Pahlawan bukan Pecundang, Pahlawan adalah Pejuang

Vero Sinaga Mnj’19

Pahlawan merupakan orang yang berjuang di tanah air dan merelakan dirinya sebagai volunter negara untuk memperjuangkan kebenaran. Pahlawan adalah orang yang berjasa untuk memerdekakan Indonesia sehingga ia rela mempertaruhkan nyawanya. Orang yang disebut pahlawan jika ia memiliki sifat kepemimpinan, toleransi, berani mengambil resiko, bijaksana, pantang menyerah, optimis, dan memiliki sifat nasionalisme dan berideologi pancasila. Masih ingatkah kamu kisah pada tanggal 10 November?

Setiap tanggal 10 November bangsa Indonesia memperingati hari pahlawan. Mungkin banyak dari kita belum mengetahui mengapa pada tanggal 10 November ditetapkan sebagai hari pahlawan. Hari Pahlawan adalah hari mengingat pertempuran Surabaya yang terjadi pada tahun 1945. Sejarah hari pahlawan bermula setelah proklamasi 17 Agustus 1945, dimana situasi Indonesia belum stabil. Pada saat itu Indonesia masih bergejolak terutama antara rakyat dan tentara asing. Setelah tanggal 17 Agustus 1945, pemerintah menetapkan bahwa tanggal 1 September 1945 bendera Nasional, sang saka Merah Putih dikibarkan diseluruh wilayah Indonesia. Pada pertengahan september tentara Inggris mendarat di Jakarta dan mereka berada di Surabaya pada 25 September 1945.

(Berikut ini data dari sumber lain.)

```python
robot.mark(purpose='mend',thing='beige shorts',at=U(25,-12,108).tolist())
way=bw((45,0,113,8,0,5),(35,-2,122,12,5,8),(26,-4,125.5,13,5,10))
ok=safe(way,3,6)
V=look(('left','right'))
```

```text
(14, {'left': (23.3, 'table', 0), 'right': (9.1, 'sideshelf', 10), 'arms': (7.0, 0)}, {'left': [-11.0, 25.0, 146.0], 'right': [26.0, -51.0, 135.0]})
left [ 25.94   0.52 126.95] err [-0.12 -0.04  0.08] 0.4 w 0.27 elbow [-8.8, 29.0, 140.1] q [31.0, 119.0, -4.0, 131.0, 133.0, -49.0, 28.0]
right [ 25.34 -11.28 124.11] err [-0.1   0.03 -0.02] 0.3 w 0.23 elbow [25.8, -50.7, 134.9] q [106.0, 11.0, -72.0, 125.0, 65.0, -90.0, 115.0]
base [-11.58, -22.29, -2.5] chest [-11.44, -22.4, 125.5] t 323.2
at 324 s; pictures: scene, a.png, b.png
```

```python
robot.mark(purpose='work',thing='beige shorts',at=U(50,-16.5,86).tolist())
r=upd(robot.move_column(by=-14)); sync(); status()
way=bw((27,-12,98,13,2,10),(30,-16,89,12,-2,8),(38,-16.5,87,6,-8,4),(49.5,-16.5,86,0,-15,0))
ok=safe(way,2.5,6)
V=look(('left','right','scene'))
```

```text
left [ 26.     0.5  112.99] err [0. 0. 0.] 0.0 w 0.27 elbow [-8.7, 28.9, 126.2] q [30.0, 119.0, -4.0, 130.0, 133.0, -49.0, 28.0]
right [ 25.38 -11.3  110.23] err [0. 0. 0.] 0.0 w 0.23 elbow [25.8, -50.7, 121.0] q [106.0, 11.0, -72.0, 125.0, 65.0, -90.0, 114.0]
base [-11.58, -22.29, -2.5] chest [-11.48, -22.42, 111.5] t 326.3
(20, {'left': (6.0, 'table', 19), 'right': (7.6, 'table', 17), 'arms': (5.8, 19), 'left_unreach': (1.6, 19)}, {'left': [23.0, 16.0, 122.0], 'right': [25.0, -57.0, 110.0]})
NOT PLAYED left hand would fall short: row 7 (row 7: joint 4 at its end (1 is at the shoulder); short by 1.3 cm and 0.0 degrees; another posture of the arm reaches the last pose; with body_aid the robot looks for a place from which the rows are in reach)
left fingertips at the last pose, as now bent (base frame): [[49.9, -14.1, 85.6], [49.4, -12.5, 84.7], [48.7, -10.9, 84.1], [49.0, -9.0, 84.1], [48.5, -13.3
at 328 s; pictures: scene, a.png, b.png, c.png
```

Tentara Inggris tergabung dalam AFNEI datang bersama dengan tentara NICA. Tugas mereka adalah melucuti tentara Jepang dan memulangkan mereka ke negara nya dan sekaligus mengembalikan Indonesia kepada pemerintahan Belanda sebagai negara jajahan. Hal ini lah yang memicu kemarahan warga Surabaya. Mereka menganggap Belanda menghina kemerdekaan Indonesia dan melecehkan bendera merah putih. Timbul protes yang membuat warga Surabaya berkerumun didepan hotel Yamato dan meminta bendera Belanda diturunkan lalu mengibarkan bendera Indonesia. Pada tanggal 27 Oktober 1945 perwakilan Indonesia berunding dengan pihak Belanda dan berakhir Meruncing hingga mengakibatkan Lukman tewas dicekik oleh Sidik. Hingga mengakibatkan hotel Yamato terjadi kericuhan. Sejumlah warga ingin masuk kedalam Hotel tetapi Haryono dan Gusno Wibowo yang berhasil merobek bagian biru bendera, sehingga bendera menjadi Merah Putih. Tanggal 29 Oktober 1945 pihak Indonesia dan Inggris sepakat untuk menandatangani gencatan senjata. Namun disayangkan keesokan harinya kedua pihak bentrok dan menyebabkan Brigadir Jenderal Mallaby, pimpinan tentara Inggris tewas ditembak. Melalui Mayor Jenderal Robert Mansergh, pengganti Mallaby mengultimatum bahwa semua pimpinan dan orang Indonesia, yang bersenjata harus melapor dan meletakkan senjatanya serta meminta orang Indonesia untuk menyerahkan diri dengan mengangkat tangan di atas ultimatum pada pukul 6 pagi tanggal 10 November 1945.

Ultimatum tersebut membuat warga Surabaya marah hingga terjadi pertempuran 10 November . Saat itu rakyat Surabaya bersama para pejuang tertempur melawan tentara Inggris yang mana kekuatan tentara sekutu sekitar 15.000 pasukan. Dalam pertempuran di surabaya itu 6000 rakyat Indonesia telah gugur dan pertempuran tersebut terjadi selama 3 minggu. Oleh karena peristiwa itulah pertempuran surabaya pada tanggal 10 November 1945 ditetapkan sebagai hari pahlawan.

Pahlawan bukanlah superhero yang tak pernah menderita. Pahlawan hanyalah manusia biasa yang berkorban untuk negara Indonesia. Bangsa yang mereka inginkan, bukan pujian yang mereka harapkan, dialah permata NKRI. Selamat hari Pahlawan.